The pope at the time, Clement V, was a Gascon. Gascony was English but it was also a part of France and so he was more or less a Frenchman. He was a very pliable pope who was in Philip’s pocket, let’s say. He never took up residence in Rome and was the first pope to live in Avignon. People saw him as a French puppet.
The sexed-up allegations included spitting on the cross, trampling on images of Christ, illicit kissing at their induction ceremonies and mandating sodomy between members.
But even for him it was a little much to countenance the rolling up of the most famous military order in the world. So he did the best he could which was to take over the process of dealing with the Templars himself and say to the king of France, “You know what? This is a church matter. I’m going to take it over and we’re going to investigate the Templars everywhere”.
So that had the effect of the investigation being rolled out to England and Aragon and Sicily and the Italian and German states, and so on.
But while the evidence in France, most of it acquired through torture, shed the Templars in an almost uniformly bad and the order’s members in France were lining up to admit that they’d committed grotesque crimes, in other countries, where torture wasn’t really used, there was not much to go on.
In England, for example, the pope sent French inquisitors to look into the English Templars but they weren’t allowed to use torture and they became incredibly frustrated because they got nowhere.
They said, “Did you have sex with each other and kiss each other and spit on Christ’s image?” And the Templars responded with, “No”.
And in fact, there’s evidence that the French inquisitors started looking into mass extraordinary rendition for the Templars. They wanted to take them all across the channel to the county of Ponthieu, which was another place that was part English and part French, so that they could torture them. It was amazing.
But it didn’t happen in the end. Enough evidence was eventually kind of wheedled out of the Templars in England and elsewhere.
All for nothing?
Anyway, by 1312 all of this evidence had been amassed from the various territories where Templars were based and sent to a church council in Vienne, near Lyon, at which the Templars weren’t allowed to represent themselves.
The king of France parked an army down the road to make sure the council came up with the right result, and the result was that the Templars were useless as an organisation. After that, no one wanted to join them anymore. They were rolled up and shut down. They were gone.

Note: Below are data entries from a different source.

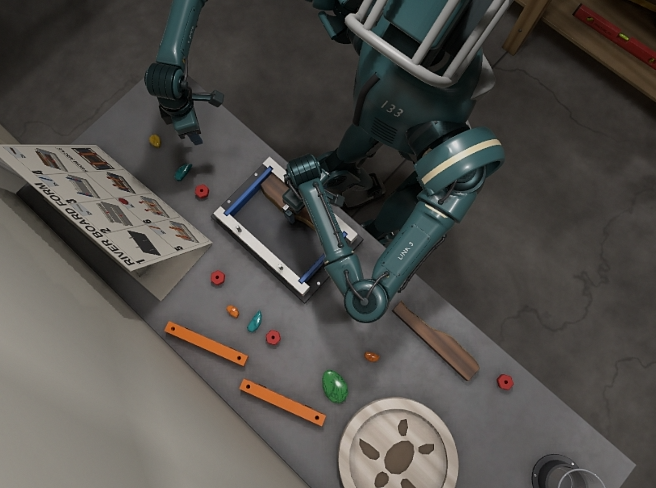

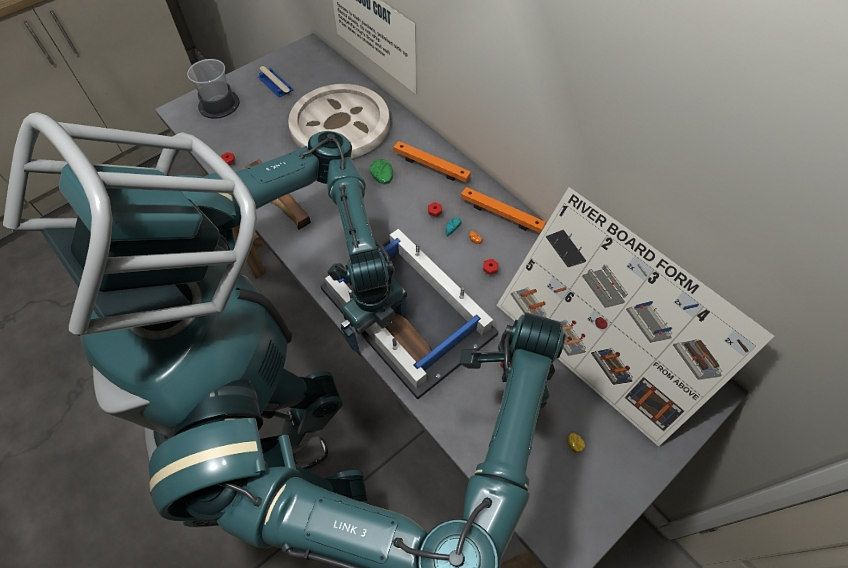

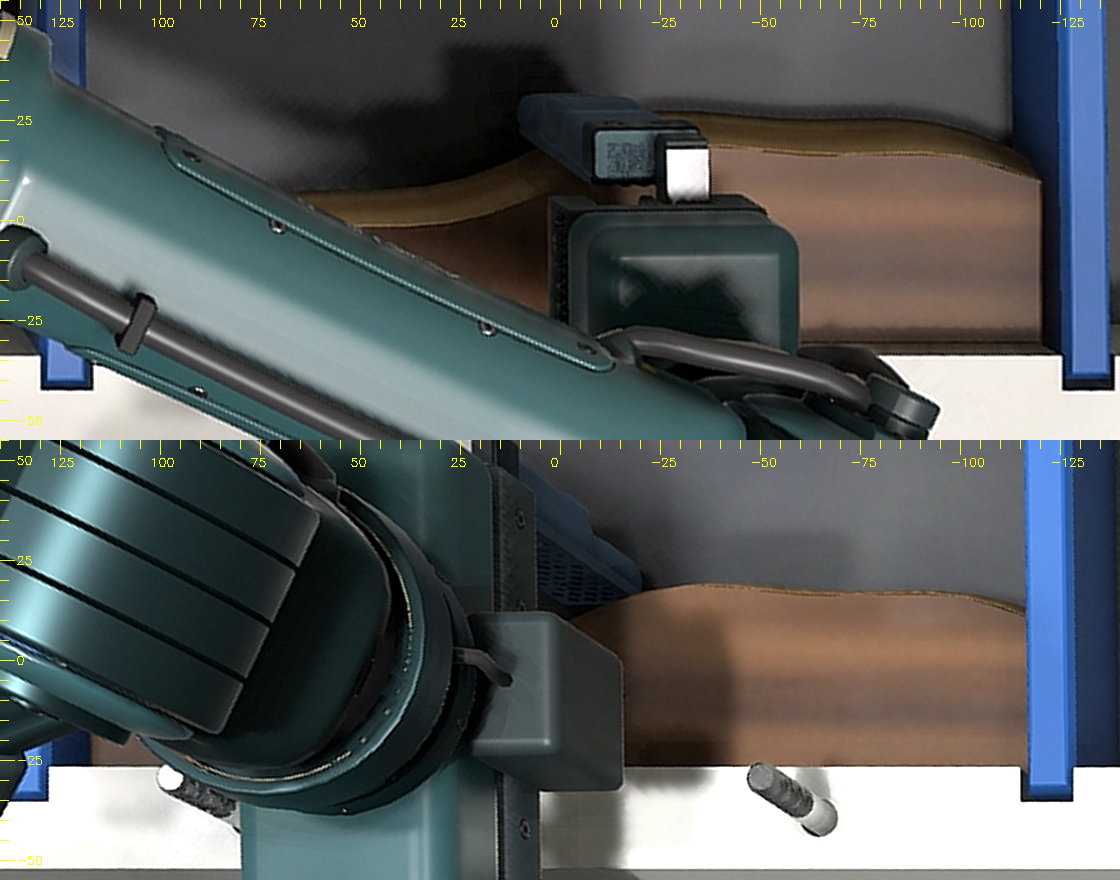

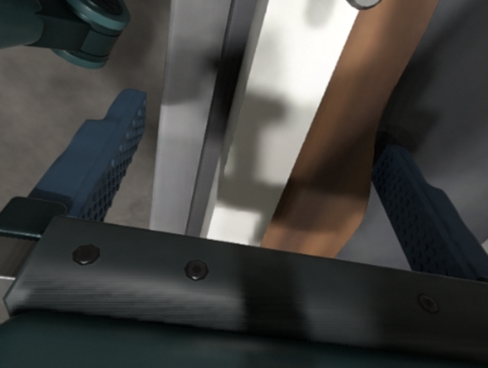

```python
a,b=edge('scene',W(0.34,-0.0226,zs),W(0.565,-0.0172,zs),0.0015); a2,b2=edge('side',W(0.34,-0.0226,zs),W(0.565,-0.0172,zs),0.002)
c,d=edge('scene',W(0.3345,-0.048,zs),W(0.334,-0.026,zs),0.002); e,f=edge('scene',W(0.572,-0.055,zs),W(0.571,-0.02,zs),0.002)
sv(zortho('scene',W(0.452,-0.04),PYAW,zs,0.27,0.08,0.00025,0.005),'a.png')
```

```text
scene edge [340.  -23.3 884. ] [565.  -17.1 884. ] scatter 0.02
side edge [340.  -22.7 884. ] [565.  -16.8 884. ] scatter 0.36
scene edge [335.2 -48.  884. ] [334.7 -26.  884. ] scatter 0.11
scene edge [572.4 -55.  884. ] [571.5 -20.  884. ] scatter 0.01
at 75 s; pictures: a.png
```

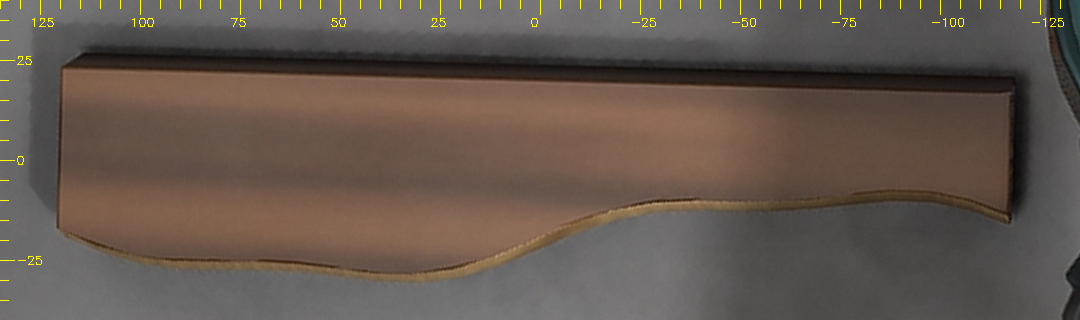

There’s evidence that the French inquisitors started looking into mass extraordinary rendition for the Templars.
But, as with his attacks on the Jews, Philip didn’t get enough out of bringing down the Templars. We have to assume, although we don’t know for sure, that the coin in the Templar treasury in Paris ended up in the French treasury and that would have been a short-term gain in terms of income.
But the Templars’ lands, which was where their real wealth existed, were given to the Hospitallers. They were not given to the king of France.
Philip’s plan must have been to appropriate this land, but it didn’t happen. So his attack on the Templars was really a futile, wasteful and kind of a tragic one because it didn’t gain anyone anything.